It could be a very simple problem.

Below is the schematic of the t flip flop and on the right is the simulation result.

I have an input of 1, and I need to create a logic circuit that changes the signal level of the previous stage from 1 to 0 or 0 to 1 whenever CLK comes in, so I decided that a T FLIP FLOP would be a good choice, but it doesn't work.

What is the problem?
1725271953731.png
1725272039457.png
1725272115260.png

--- Updated ---

My t flip flop is not working.

It could be a very simple problem.

Below is the schematic of the t flip flop and on the right is the simulation result.

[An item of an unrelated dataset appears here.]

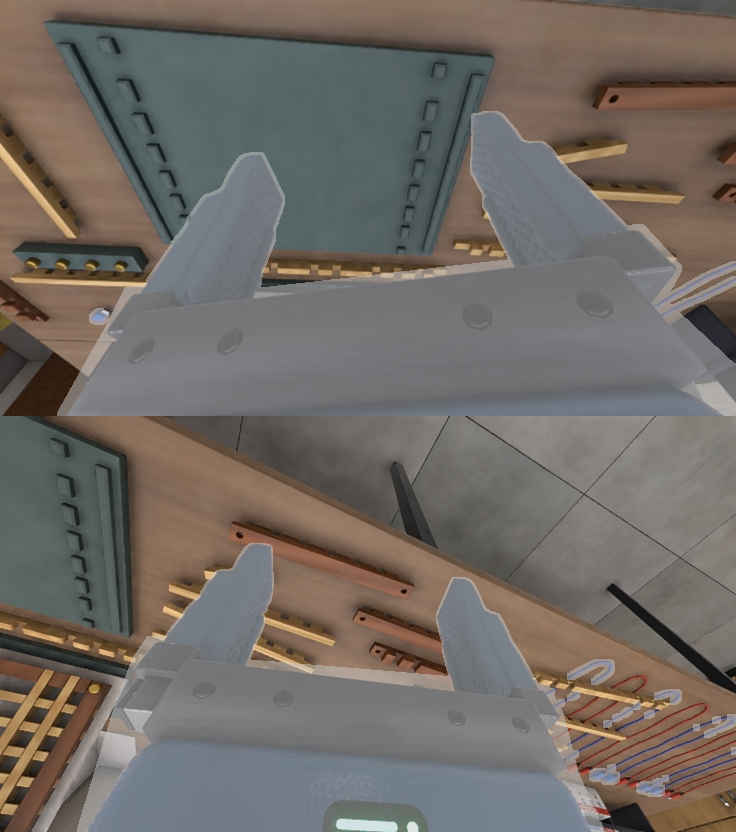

I have an input of 1, and I need to create a logic circuit that changes the signal level of the previous stage from 1 to 0 or 0 to 1 whenever CLK comes in, so I decided that a T FLIP FLOP would be a good choice, but it doesn't work.

What is the problem?
1725272894486.png

I solved it with the following structure
 
Last edited:
Although the logic is similar for all NAND what is the main reason?

Why does it fail?

1. It is not an edge-sensitive CLK design, just state-sensitive, asynchronous ( the two inputs can be swapped)
2. There is a metastable condition a "race condition" with symmetrical {thresholds, source impedance, load capacitance and thus delays}.
3. There is a -ve feedback loop for just the output pair but a +ve feedback loop on the outside which together is the reason it oscillates or fails to toggle.

What is the main reason 1, 2, or 3? or a combination?

Why do ideal NAND gates appear to work when I introduce a larger delay on one?

1725293676654.png


But is this really working the way you thought it should?
I don't know your "specs" but it does toggle the output Q

Next with very fast low Rout gates but asymmetric delay with the slow path causing spikes on it's side..
1725295017587.png


So do you fix with analog values ? or logic?

Note below how the "D" FF has only negative feedback.

1725296549207.png

--- Updated ---

ANSWER?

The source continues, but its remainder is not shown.